The department reported a drop of 3.1 million barrels in oil stockpiles, sending the price up as much as 3.4 percent in New York. Gasoline futures jumped as much as 2.6 percent. At the pump, consumers are paying a record $3.343 a gallon on average, said AAA, the nation’s largest motorist organization.
“This reaction to the D.O.E. numbers suggests that the supply and demand fundamentals are still important,” said Adam E. Sieminski, Deutsche Bank’s chief energy economist in Washington. “It’s not just the speculators that are driving prices higher.”
Oil’s 80 percent gain in the last year is the second biggest among 19 commodities on the Reuters/Jefferies CRB Index, trailing only wheat, which has doubled. Rising global demand for raw materials and a weakening dollar have led to records this year for raw materials including corn, soybeans, rice and gold.
Crude oil for May delivery rose $2.37, or 2.2 percent, to settle at $110.87 a barrel at 2:51 p.m. on the New York Mercantile Exchange, a record close.
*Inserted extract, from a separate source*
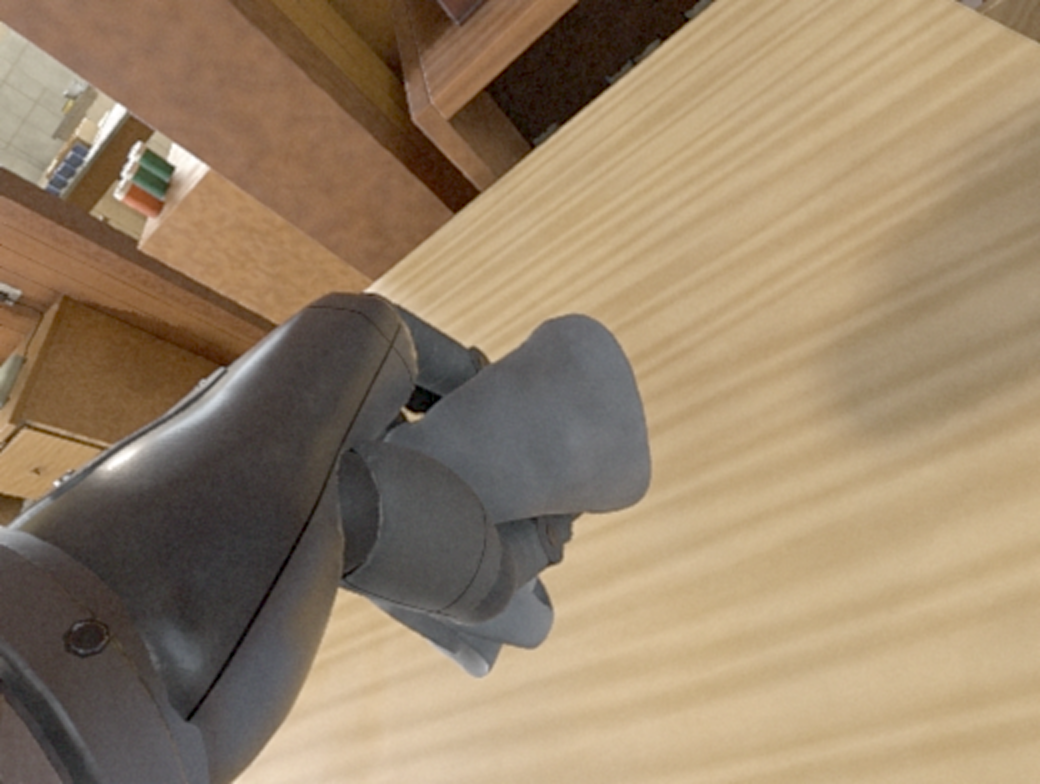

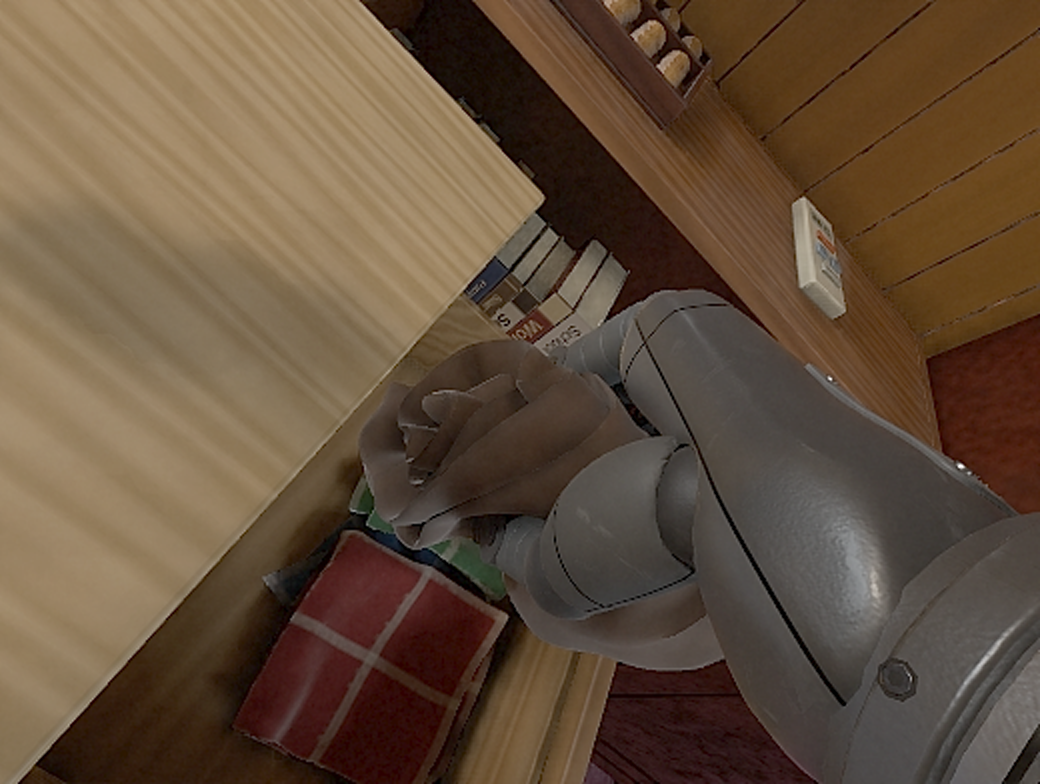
The intraday record of $112.21 a barrel was the highest since Nymex futures trading began in 1983.
Gasoline for May delivery climbed 2.38 cents, or 0.9 percent, to close at $2.7742 a gallon. Futures reached $2.8228, an intraday record for gasoline to be blended with ethanol, known as RBOB, which began trading in October 2005.
American pump prices are following futures higher. Regular gasoline, averaged nationwide, rose 1.2 cents to the record, AAA said Wednesday on its Web site. Diesel prices advanced 1.2 cents, to $4.032 a gallon, AAA said. Diesel pump prices reached a record $4.037 on March 22.
Gasoline demand in the United States may drop by 85,000 barrels a day this summer, Guy Caruso, administrator of the Energy Information Administration, said on Monday, noting that gasoline use fell 1.4 percent in the summer of 1991, after a nine-month recession during George H. W. Bush’s presidency.
But Antoine Halff, head of energy research at Newedge USA in New York, said: “Domestic demand isn’t great but that’s not important. Global demand is still growing and that’s what matters.”